Я, естественно, сперва отнекиваюсь: что вы, не надо, большое спасибо; они продолжают меня уговаривать, и в конце концов я соглашаюсь. Я, как уже говорил, был страшно возбужден и вдобавок здорово насосался. Короче, я укладываюсь спать в гостевой комнате, а перед этим получаю поцелуй от Сары (я и сегодня помню вкус того поцелуя – винно-медвяный).
Среди ночи я просыпаюсь, в комнате как-то прикольно пахнет, я открываю глаза и шарю в потемках, все вокруг влажное, и я думаю: боже правый! Не иначе как я во сне обоссался. Господи, пусть бы это случилось где угодно, только не сейчас и не здесь! Я зажигаю лампу на ночном столике, раздается щелчок, я оглядываюсь вокруг и вижу в постели свой блев – но это не все, нет, я туда еще и насрал!
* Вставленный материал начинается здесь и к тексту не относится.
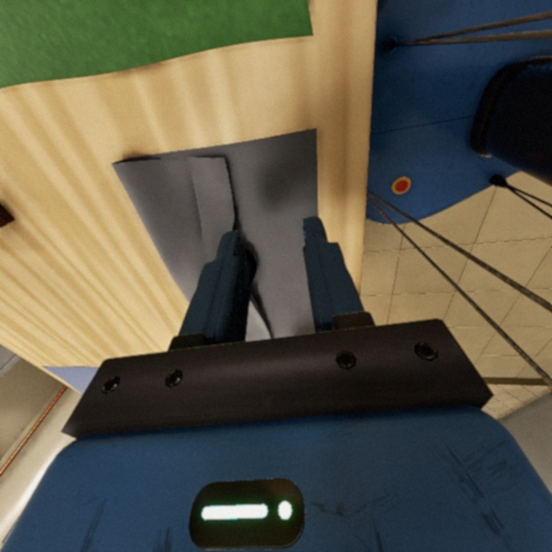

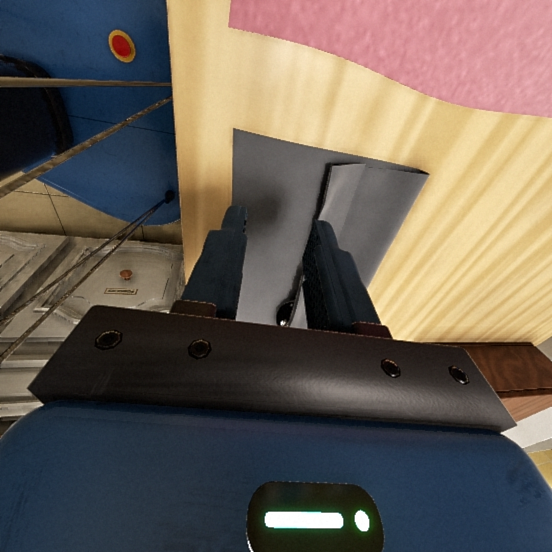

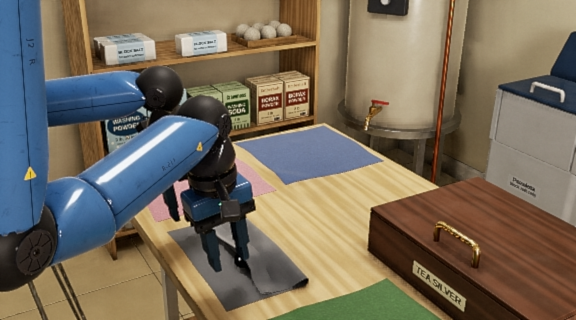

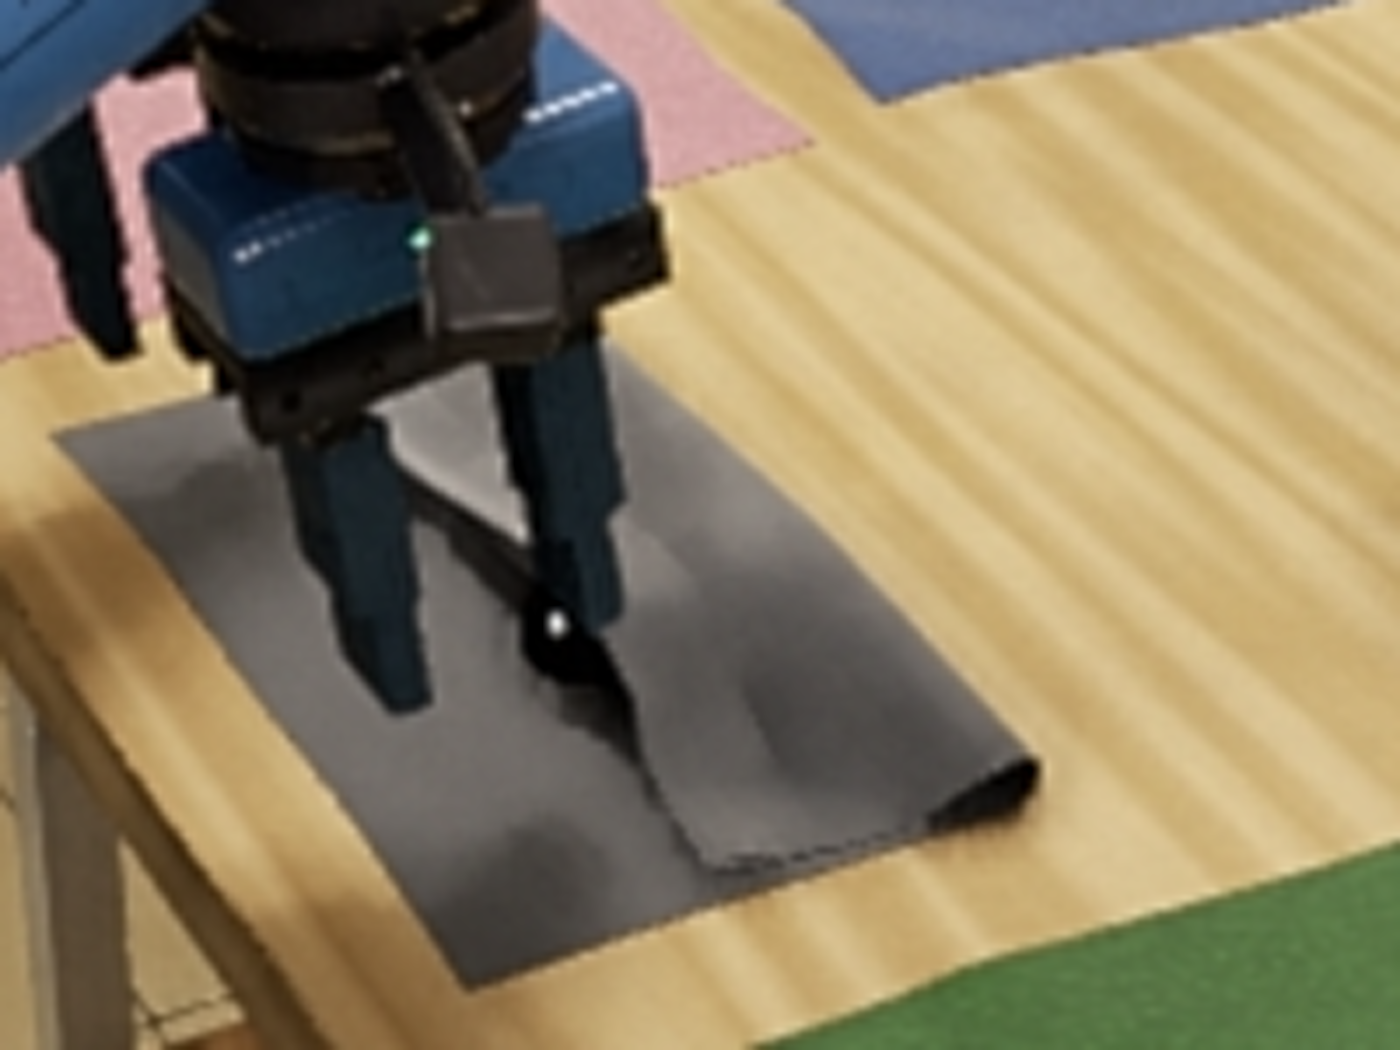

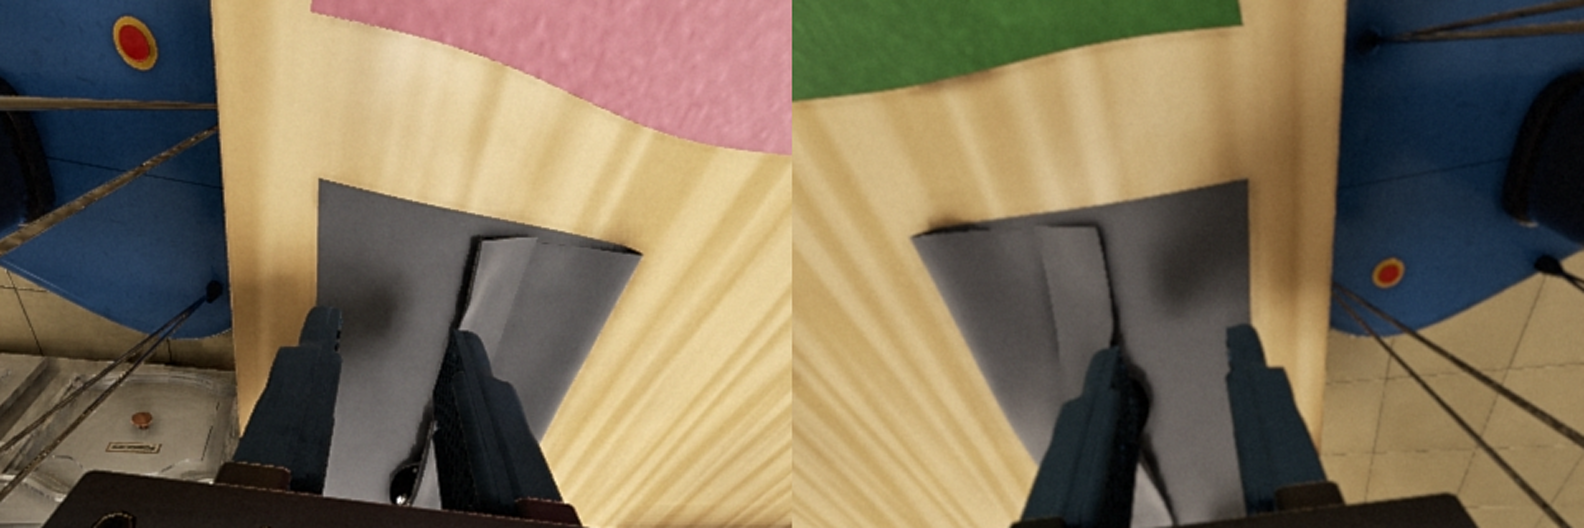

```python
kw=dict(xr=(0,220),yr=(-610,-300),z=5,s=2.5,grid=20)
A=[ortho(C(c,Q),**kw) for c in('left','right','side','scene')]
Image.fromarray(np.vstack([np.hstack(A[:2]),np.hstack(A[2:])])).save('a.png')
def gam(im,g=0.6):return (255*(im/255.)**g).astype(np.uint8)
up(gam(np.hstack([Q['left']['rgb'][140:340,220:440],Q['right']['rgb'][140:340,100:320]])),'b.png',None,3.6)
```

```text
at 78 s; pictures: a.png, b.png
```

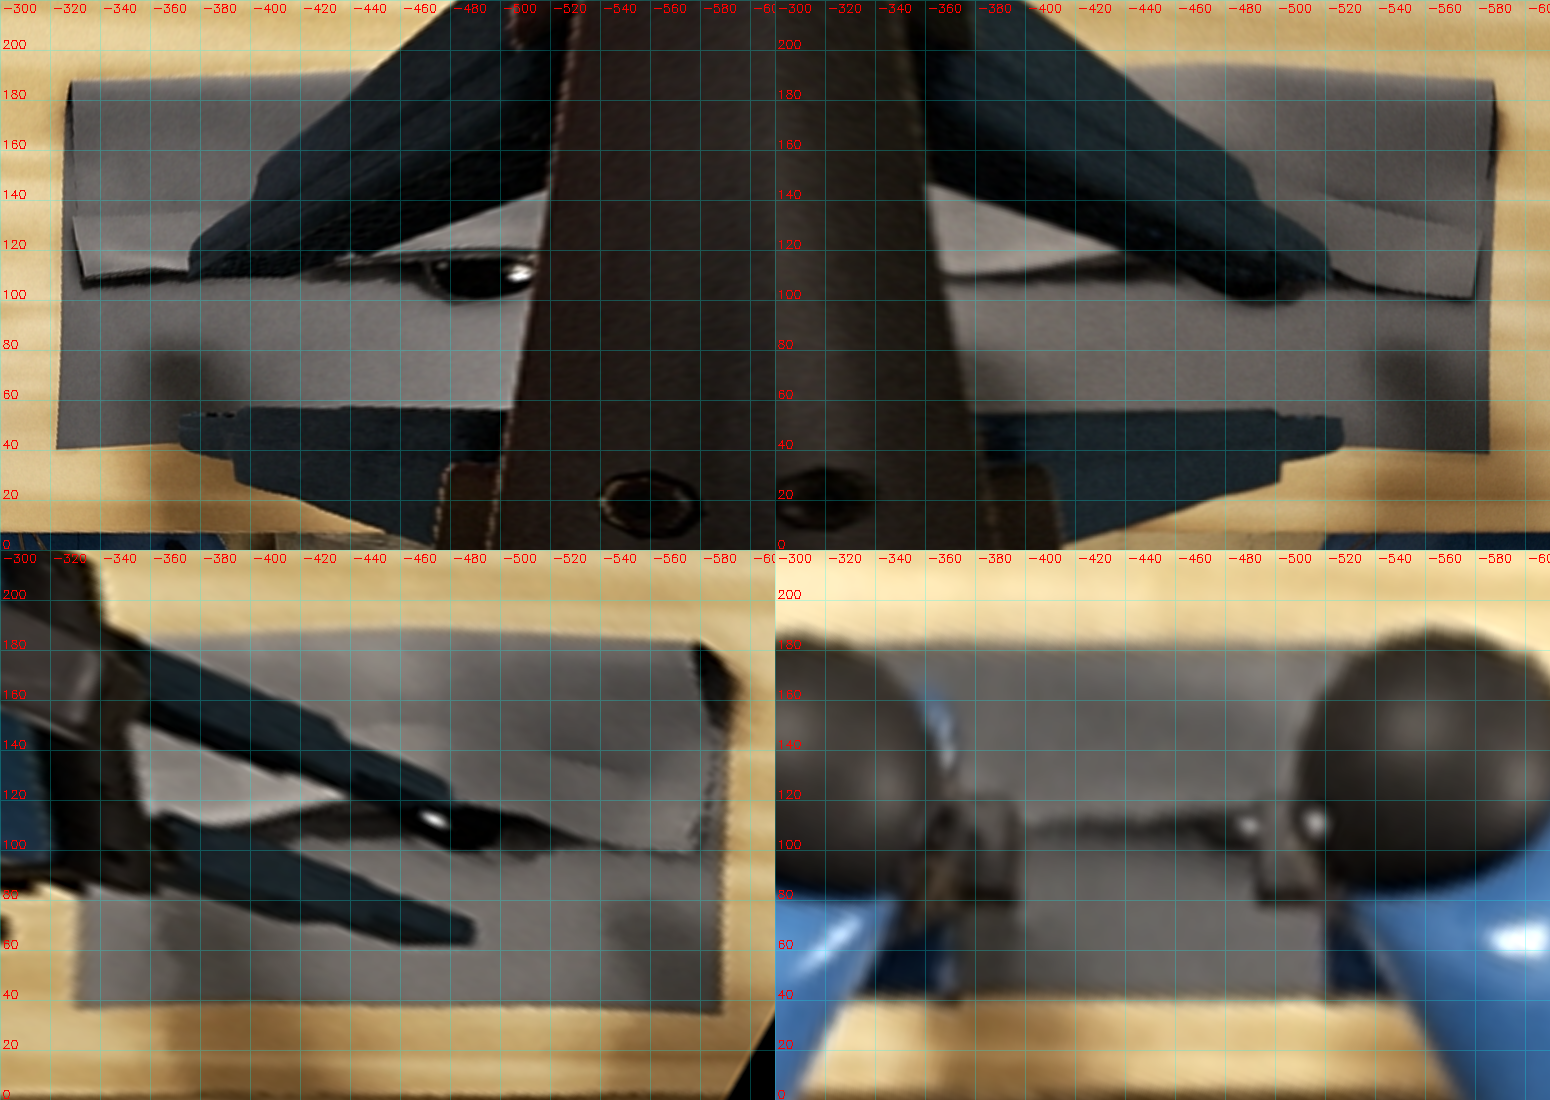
В глазах у меня потемнело. Долго я не думал – я тогда вообще не мог думать. Я быстро нацепил на себя свои шмотки и выскочил из комнаты, бегом сбежал вниз по лестнице, которая все еще пахла мастикой, и, очутившись на улице, от стыда разрыдался – но на месте я не стоял, нет, я бежал до самого своего дома. И Сару я никогда больше не видел.
Пока все это проносится в моей голове и я краснею, как бывает всегда, когда мне вспоминается тогдашний безвыходняк, Нигель открывает свою квартиру, проходит вперед и ставит мой чемодан в прихожей; я совершенно выдохся и потому для начала присаживаюсь на чемодан и закуриваю сигарету.
Квартира Нигеля поражает меня каждый раз, как я ее вижу. Повсюду на стенах висят фотокопии картин, старые гравюры и географические карты. Квартира, собственно говоря, кайфная и наверняка дорогая, но, с другой стороны, она совершенно запущенна. Куски штукатурки отваливаются от выкрашенных желтой краской стен, а кое-что смотрится просто шизоидно: представьте себе безумно дорогой секретер в стиле бидермейер, на котором навалены бумаги, а сверх того еще фотокопии, старые пожелтевшие фотографии никому не известных персонажей и миллиарды книг.